I see your current position as being one where you need to rein in a bit whilst your new venture gets off the ground and you are on reduced joint income (and 17k won't go far, so its really future years which will make the difference).

All that said, however, I would be concerned at the wider inequality in terms of your finances - the secrets about his account etc, the actual dishing out of an allowance etc.

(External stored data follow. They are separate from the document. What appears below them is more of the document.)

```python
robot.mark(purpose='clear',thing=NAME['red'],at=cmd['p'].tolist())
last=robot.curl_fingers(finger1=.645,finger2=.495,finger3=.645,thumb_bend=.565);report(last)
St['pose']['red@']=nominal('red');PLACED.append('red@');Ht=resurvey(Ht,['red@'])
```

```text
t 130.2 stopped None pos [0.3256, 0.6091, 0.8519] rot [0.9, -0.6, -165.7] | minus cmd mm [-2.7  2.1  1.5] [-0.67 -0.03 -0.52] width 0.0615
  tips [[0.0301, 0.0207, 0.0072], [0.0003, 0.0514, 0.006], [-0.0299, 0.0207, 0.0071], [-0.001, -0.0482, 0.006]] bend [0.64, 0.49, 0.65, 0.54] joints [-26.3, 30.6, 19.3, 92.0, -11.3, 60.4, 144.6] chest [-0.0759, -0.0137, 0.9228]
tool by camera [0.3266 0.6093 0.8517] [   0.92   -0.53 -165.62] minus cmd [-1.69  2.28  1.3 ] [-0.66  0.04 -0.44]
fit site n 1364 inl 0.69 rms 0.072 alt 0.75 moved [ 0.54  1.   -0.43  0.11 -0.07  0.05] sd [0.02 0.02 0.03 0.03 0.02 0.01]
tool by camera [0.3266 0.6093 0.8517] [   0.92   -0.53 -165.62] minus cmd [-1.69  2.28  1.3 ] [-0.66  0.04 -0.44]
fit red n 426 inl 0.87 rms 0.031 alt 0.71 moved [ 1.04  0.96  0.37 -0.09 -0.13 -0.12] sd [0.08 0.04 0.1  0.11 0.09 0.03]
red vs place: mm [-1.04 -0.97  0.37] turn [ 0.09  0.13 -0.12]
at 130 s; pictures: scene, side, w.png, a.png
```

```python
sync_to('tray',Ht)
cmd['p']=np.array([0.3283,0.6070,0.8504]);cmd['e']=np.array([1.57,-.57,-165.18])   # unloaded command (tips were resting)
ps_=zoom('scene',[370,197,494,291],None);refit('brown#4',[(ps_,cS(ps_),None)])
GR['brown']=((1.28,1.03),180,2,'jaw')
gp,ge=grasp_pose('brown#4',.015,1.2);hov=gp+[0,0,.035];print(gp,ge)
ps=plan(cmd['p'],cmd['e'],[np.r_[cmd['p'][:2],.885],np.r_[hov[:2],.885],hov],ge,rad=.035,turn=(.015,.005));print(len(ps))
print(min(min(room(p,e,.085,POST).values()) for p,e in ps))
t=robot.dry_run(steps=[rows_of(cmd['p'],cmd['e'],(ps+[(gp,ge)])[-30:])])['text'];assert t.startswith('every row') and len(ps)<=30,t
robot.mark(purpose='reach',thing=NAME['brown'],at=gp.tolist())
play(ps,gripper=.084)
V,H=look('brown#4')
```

WilmaFlintstoneandPebbles · 28/06/2017 18:18

Thanks Shotsfired. Good to have another contrasting opinion on the situation. I gave the 'daily coffee habit' as an example in my OP as something my DH would 'pick me up for,' in reality it's more like twice a week, but I see your point. I do appreciate all the hard work my DH does and perhaps my daily spending is not demonstrating that. However whilst our money is pooled, the money he allocates to my daily personal spending is made up of my part time earning and Child benefit. Money is not too tight, we still have plenty for holidays, running a car etc but London is expensive.

OP posts:
OMGtwins · 28/06/2017 18:41

So he doesn't actually give you any money at all then? He "lets" you keep your earnings and the child benefit. What do you know about the rest of your finances? This gets murkier.

In his mind it's probably something along the lines of he now pays for "everything" and he didn't before, but he hasn't factored in the physical or childcare cost of having a child at all, which is what you being a SAHM lets him avoid.

I suggest you ask him for a sit down where you both go through all your accounts together so you can understand your combined incomings and outgoings a bit better (you could do it under the guise of preparing to contribute more when your business takes off). His reaction to that will be interesting.

Do you know the balance of his accounts? Have you seen statements? Does he have any credit cards? (Noting you don't). Do you know how much your mortgage and other monthly expenses are?

He could be not giving you equal money and spending loads more, or he could be giving you loads more than he has because he's hung up on providing for you all and doesn't want to share with you that you're in debt (this is left field, I admit). Teacher in central London doesn't imply loads of spare money.